The number of members to have ever used NEST rose by 28% over the 2018/19 fiscal year to 31 March, according to its research arm, NEST Insight.
In a report published 16 October in partnership with Vanguard, the master trust noted that while the majority of members that joined NEST over the year were auto-enrolled, over 250,000 (8%) of people actively chose to participate in the master trust.
The document, which is the second of its kind titled How the UK Saves, showed many of these members were on "very low incomes" with 17% earning under the AE threshold of £10,000.
When last year's report was published in July 2018, NEST's membership stood at around 6.5 million. As at the end of March, the master trust managed £5.7bn on behalf of a total of nearly eight million employees, and 826,000 employers. The average NEST member is 37 years old, and earns £18,563.
The report showed opt-out rates under ongoing enrolment rested at 7%, up just one percentage point from last year, despite the increase in minimum AE contributions to a total of 5% from 3% in April last year.

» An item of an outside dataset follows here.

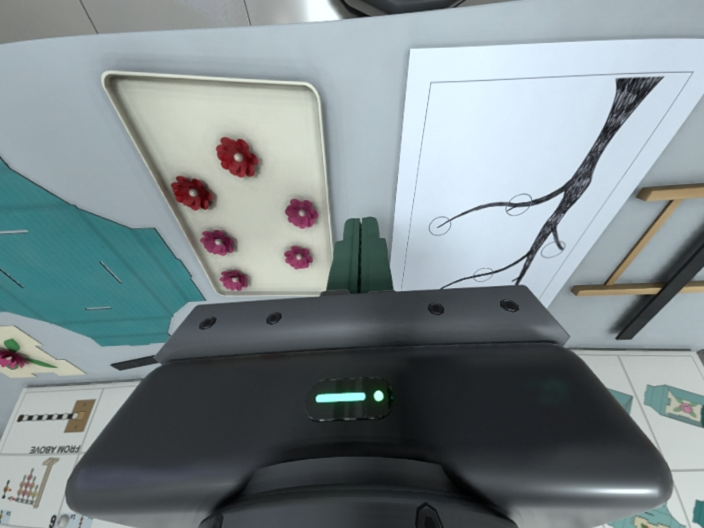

Contributions rose again to a total of 8% with 5% minimum employee contributions this year, but the data in the report does not reflect the last increase.
As at 31 March 2019, 84% of employers had enrolled workers at the statutory minimum, while a further 13% of employers had enrolled members with higher worker and/or employer contributions.

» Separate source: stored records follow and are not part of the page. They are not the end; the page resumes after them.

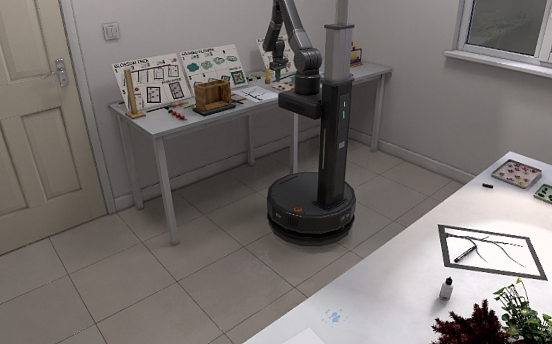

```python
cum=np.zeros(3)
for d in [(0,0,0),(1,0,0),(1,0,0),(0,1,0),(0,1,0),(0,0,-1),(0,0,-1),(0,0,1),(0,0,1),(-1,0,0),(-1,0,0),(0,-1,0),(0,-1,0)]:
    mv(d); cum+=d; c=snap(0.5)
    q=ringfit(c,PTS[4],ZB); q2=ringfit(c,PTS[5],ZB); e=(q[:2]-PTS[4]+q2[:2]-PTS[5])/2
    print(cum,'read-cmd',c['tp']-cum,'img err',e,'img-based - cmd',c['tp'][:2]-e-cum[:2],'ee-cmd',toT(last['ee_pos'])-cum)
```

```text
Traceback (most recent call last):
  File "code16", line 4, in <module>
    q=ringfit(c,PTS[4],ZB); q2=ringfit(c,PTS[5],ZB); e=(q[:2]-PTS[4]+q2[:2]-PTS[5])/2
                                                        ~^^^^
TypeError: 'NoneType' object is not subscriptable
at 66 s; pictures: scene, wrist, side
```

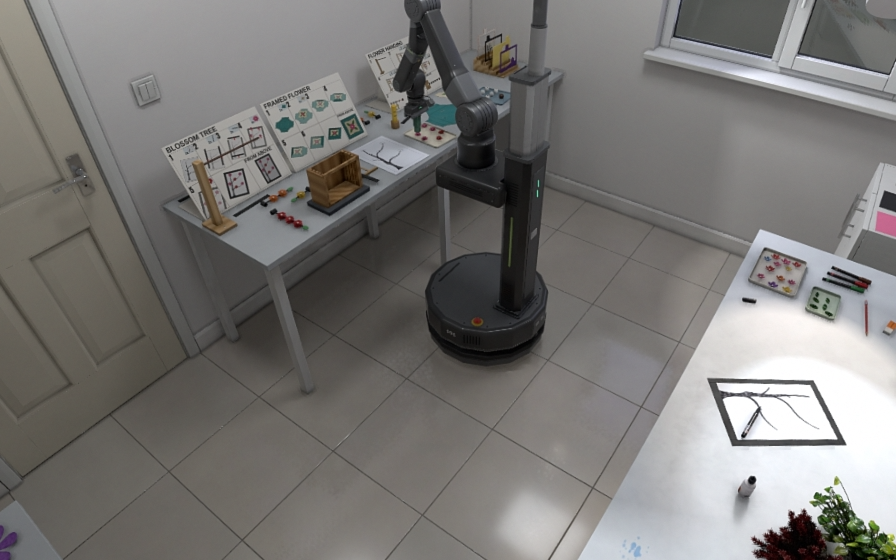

Combined employer and employee contributions above 8% in the 2018/19 fiscal year increased to 5% of its membership from 3% in 2017/18, while the number of total contributions of 6% to 8% increased from 2% to 8%.
Since the master trust launched in 2011, around a quarter of members had registered to their online account by the end of March. From January to June 2019, mobile and tablet devices became the dominant channel for member digital interaction with the master trust, at 54%. This was an increase from 50% last year, and 31% in 2015.
NEST Insight assistant director Matthew Blakstad said the second annual report paints a "striking picture" of the rapid adoption of workplace pensions.
He said: "Looking back to October 2012, we see that NEST had just 2,000 members enrolled by 175 employers, and minimal assets under management."
He added the increase in its membership "represents a huge change to the long-term financial wellbeing of people in the UK".
Blakstad concluded: "That makes it all the more important to monitor and understand the experience of auto enrolled savers. We look forward to tracking the evolution of workplace pensions through future reports."
The publication of the report follows a supplement version last month which revealed its male and female members exhibit equal savings behaviour.
Nonetheless, it showed its female membership were three times more likely to be under the AE threshold.
Speaking at the Pensions and Lifetime Savings Association's annual conference on 16 October, Vanguard senior research analyst Cynthia Pagliaro said: "We have done this research with a goal of trying to help inform policy makers and employers on the advocacy of defined contribution systems."
She added: "As a researcher I look at member engagement of the holy grail of investment behaviour. It's such a tough nut to crack. But trying to find ways is very challenging. So what we wanted to do is set a bassline by looking at member behaviour.
"Over time I expect to see engagement improve a little bit because we have studies that show as account balances grow, engagement increases. When the balances start to grow people love to look at their money."